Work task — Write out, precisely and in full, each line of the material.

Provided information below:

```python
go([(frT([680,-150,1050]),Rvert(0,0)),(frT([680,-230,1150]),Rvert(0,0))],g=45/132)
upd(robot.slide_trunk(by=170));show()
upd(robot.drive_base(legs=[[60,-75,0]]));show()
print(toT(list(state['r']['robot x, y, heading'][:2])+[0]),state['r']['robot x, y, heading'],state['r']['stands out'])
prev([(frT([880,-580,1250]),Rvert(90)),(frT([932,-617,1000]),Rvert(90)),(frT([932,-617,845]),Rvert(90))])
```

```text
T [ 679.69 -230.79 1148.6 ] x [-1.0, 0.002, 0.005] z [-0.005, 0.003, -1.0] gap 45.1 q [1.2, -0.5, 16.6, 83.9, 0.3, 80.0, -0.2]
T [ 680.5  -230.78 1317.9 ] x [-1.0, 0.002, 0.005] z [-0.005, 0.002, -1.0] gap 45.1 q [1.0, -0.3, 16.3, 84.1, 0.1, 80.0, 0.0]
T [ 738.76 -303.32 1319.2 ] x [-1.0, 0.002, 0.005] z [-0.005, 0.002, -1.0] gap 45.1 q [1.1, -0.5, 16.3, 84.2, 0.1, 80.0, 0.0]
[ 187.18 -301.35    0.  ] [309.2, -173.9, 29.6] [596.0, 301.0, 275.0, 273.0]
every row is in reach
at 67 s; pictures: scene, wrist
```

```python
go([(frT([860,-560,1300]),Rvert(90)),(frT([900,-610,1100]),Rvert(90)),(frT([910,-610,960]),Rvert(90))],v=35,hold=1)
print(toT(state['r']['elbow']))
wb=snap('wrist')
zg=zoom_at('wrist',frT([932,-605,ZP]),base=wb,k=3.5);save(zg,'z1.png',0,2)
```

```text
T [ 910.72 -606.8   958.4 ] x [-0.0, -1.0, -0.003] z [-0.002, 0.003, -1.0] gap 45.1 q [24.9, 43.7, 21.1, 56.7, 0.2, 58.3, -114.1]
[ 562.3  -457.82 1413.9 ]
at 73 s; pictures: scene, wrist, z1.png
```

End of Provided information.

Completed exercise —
```python
go([(frT([680,-150,1050]),Rvert(0,0)),(frT([680,-230,1150]),Rvert(0,0))],g=45/132)
upd(robot.slide_trunk(by=170));show()
upd(robot.drive_base(legs=[[60,-75,0]]));show()
print(toT(list(state['r']['robot x, y, heading'][:2])+[0]),state['r']['robot x, y, heading'],state['r']['stands out'])
prev([(frT([880,-580,1250]),Rvert(90)),(frT([932,-617,1000]),Rvert(90)),(frT([932,-617,845]),Rvert(90))])
```

```text
T [ 679.69 -230.79 1148.6 ] x [-1.0, 0.002, 0.005] z [-0.005, 0.003, -1.0] gap 45.1 q [1.2, -0.5, 16.6, 83.9, 0.3, 80.0, -0.2]
T [ 680.5  -230.78 1317.9 ] x [-1.0, 0.002, 0.005] z [-0.005, 0.002, -1.0] gap 45.1 q [1.0, -0.3, 16.3, 84.1, 0.1, 80.0, 0.0]
T [ 738.76 -303.32 1319.2 ] x [-1.0, 0.002, 0.005] z [-0.005, 0.002, -1.0] gap 45.1 q [1.1, -0.5, 16.3, 84.2, 0.1, 80.0, 0.0]
[ 187.18 -301.35    0.  ] [309.2, -173.9, 29.6] [596.0, 301.0, 275.0, 273.0]
every row is in reach
at 67 s; pictures: scene, wrist
```

```python
go([(frT([860,-560,1300]),Rvert(90)),(frT([900,-610,1100]),Rvert(90)),(frT([910,-610,960]),Rvert(90))],v=35,hold=1)
print(toT(state['r']['elbow']))
wb=snap('wrist')
zg=zoom_at('wrist',frT([932,-605,ZP]),base=wb,k=3.5);save(zg,'z1.png',0,2)
```

```text
T [ 910.72 -606.8   958.4 ] x [-0.0, -1.0, -0.003] z [-0.002, 0.003, -1.0] gap 45.1 q [24.9, 43.7, 21.1, 56.7, 0.2, 58.3, -114.1]
[ 562.3  -457.82 1413.9 ]
at 73 s; pictures: scene, wrist, z1.png
```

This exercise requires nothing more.